Wednesday, March 16, 2016

In Times of Need, Women Stand Together As One

“Women are 14 times more likely to die in disaster-ridden areas.”
In times of crisis, from war to natural disasters, women are often neglected in the process of relief. The session titled “Ensuring Gender Equality and Sustainable Livelihood in Post-Disaster Situations” was lead by the Women’s Rehabilitation Center (WOREC) Nepal. WOREC worked extensively in Nepal following the devastating earthquake thag struck the country in April 2015. As infrastructures collapsed to the ground, people lost their homes, businesses, and even loved ones. As people set up shelter alongside the debris, WOREC stepped in to provide help, particularly to the women and children. 

WOREC launched the Sneha Campaign, sneha meaning love and compassion in Nepalese. They recognized that lactating women, pregnant women, and elderly women were most at risk. They also recognized that third-party support can be viewed as a burden by the women in Nepal, a favor that they must soon repay. Instead of giving food and water, WOREC took a novel approach to provide “dignity kits”. 

What are dignity kits?
When asked what the worse part is about the earthquake, with no hesitation women said not being able to bathe. Those of us who are fortunate to not be living in a disaster area take simple things like bathing, brushing our teeth, and for the women, having access to menstrual products for granted. For the Nepalese women, not being clean was a hit to their dignity. With this knowledge, WOREC made dignity kits full of soaps, sanitary napkins, underwear, bras, etc.

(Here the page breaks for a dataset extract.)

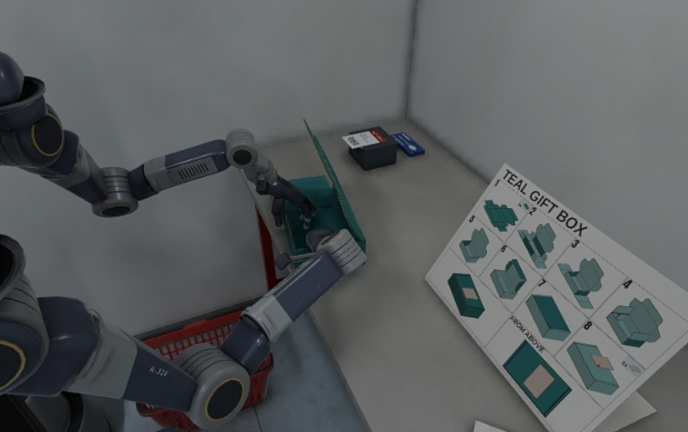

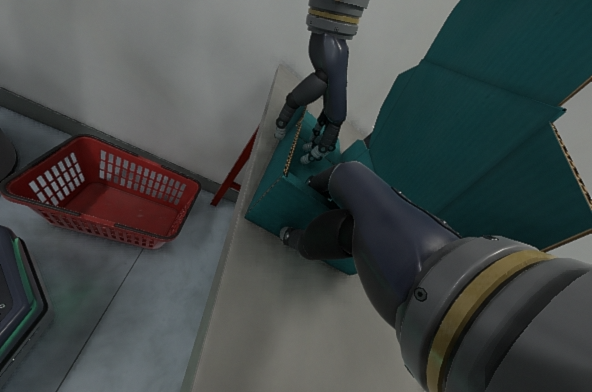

WOREC also works to provide psychosocial counseling for all women. Though it often goes unnoticed, data suggests that sexual violence and exploitation increases during disasters. To combat this reality, WOREC set up “female friendly spaces” where the women can go to receive one-stop help.

It is normal in most governments that women groups are least funded. During times of crisis, the numbers don't seem to change despite the increased need for help. People must realize that even in crisis, women are still menstruating, still pregnant, still nursing. In crisis, the most affected and disadvantaged are women. More needs to be done to reflect this reality.